The book lies open before me, as I
write. I must be careful of my pen's transit from inkpot to MS.
Yet, I know, many worthy folk would like the book blotted out of
existence. These are they who understand and love the art of painting,
but neither love nor understand writing as an art. For them The Gentle
Art of Making Enemies is but something unworthy of a great man.
Certainly, it is a thing incongruous with a great hero. And for most
people it is painful not to regard a great man as also a great hero;
hence all the efforts to explain away the moral characteristics
deducible from The Gentle Art of Making Enemies, and to prove that
Whistler, beneath a prickly surface, was saturated through and through
with the quintessence of the Sermon on the Mount.
Well! hero-worship is a very good thing. It is a wholesome exercise
which we ought all to take, now and again. Only, let us not strain
ourselves by overdoing it. Let us not indulge in it too constantly.

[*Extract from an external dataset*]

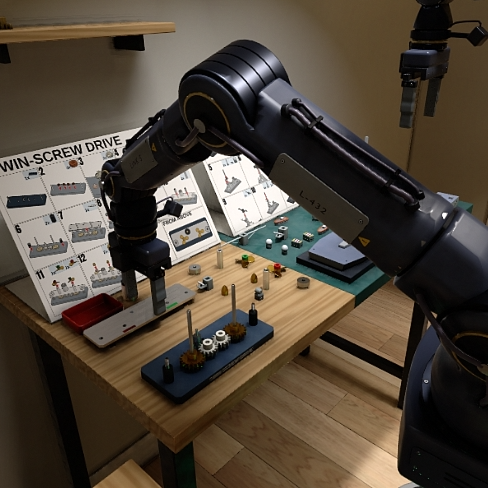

Let hero-worship be reserved for heroes. And there was nothing heroic
about Whistler, except his unfaltering devotion to his own ideals in
art. No saint was he, and none would have been more annoyed than he by
canonisation; would he were here to play, as he would have played
incomparably, the devil's advocate! So far as he possessed the
Christian virtues, his faith was in himself, his hope was for the
immortality of his own works, and his charity was for the defects in
those works.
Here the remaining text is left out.